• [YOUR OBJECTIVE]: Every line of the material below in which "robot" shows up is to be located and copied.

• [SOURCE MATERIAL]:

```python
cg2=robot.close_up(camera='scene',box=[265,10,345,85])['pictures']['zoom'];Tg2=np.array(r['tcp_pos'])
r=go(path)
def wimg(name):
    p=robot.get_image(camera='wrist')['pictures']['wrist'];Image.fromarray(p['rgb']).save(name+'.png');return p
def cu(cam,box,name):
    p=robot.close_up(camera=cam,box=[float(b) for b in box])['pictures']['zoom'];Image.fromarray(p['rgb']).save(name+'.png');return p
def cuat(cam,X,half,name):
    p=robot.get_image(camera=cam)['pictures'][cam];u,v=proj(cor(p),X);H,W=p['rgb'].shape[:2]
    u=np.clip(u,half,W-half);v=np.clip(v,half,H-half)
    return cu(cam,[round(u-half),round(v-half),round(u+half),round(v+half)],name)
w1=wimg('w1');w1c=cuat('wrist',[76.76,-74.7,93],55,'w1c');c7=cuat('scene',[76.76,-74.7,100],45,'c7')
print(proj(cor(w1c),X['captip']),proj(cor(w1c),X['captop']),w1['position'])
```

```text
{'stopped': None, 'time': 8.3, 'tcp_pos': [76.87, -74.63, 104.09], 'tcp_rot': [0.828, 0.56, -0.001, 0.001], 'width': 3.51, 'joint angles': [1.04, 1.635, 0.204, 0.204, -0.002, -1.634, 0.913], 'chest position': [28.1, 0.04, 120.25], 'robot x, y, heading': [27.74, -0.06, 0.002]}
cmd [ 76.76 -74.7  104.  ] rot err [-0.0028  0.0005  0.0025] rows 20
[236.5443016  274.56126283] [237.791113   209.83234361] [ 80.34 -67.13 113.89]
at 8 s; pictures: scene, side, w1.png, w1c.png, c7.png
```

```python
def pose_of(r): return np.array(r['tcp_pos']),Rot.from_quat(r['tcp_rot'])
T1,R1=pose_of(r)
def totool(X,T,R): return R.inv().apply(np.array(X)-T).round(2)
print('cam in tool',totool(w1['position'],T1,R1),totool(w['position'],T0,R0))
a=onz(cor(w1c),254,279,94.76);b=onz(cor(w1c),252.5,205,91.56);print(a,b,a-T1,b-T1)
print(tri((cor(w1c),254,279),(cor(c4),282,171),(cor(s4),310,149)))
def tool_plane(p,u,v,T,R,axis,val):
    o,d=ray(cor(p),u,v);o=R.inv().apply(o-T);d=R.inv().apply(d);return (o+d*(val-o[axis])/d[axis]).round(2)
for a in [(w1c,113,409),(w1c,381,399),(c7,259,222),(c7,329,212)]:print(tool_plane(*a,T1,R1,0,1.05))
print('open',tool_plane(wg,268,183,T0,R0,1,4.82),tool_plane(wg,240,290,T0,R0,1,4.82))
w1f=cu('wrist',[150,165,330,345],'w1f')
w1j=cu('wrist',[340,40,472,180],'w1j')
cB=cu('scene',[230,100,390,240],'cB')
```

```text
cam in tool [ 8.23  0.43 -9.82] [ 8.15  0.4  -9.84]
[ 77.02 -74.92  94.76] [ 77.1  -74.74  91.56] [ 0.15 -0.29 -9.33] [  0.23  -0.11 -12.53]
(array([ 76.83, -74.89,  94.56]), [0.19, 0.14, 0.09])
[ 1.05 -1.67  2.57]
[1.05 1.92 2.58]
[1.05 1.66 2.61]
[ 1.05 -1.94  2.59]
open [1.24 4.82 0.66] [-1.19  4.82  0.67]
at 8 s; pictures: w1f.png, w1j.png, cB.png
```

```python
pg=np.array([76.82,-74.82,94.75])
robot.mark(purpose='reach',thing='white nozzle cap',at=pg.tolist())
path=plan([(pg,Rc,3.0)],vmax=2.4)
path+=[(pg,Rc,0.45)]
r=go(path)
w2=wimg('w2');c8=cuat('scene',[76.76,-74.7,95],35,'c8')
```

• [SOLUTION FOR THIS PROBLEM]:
cg2=robot.close_up(camera='scene',box=[265,10,345,85])['pictures']['zoom'];Tg2=np.array(r['tcp_pos'])
    p=robot.get_image(camera='wrist')['pictures']['wrist'];Image.fromarray(p['rgb']).save(name+'.png');return p
    p=robot.close_up(camera=cam,box=[float(b) for b in box])['pictures']['zoom'];Image.fromarray(p['rgb']).save(name+'.png');return p
    p=robot.get_image(camera=cam)['pictures'][cam];u,v=proj(cor(p),X);H,W=p['rgb'].shape[:2]
{'stopped': None, 'time': 8.3, 'tcp_pos': [76.87, -74.63, 104.09], 'tcp_rot': [0.828, 0.56, -0.001, 0.001], 'width': 3.51, 'joint angles': [1.04, 1.635, 0.204, 0.204, -0.002, -1.634, 0.913], 'chest position': [28.1, 0.04, 120.25], 'robot x, y, heading': [27.74, -0.06, 0.002]}
robot.mark(purpose='reach',thing='white nozzle cap',at=pg.tolist())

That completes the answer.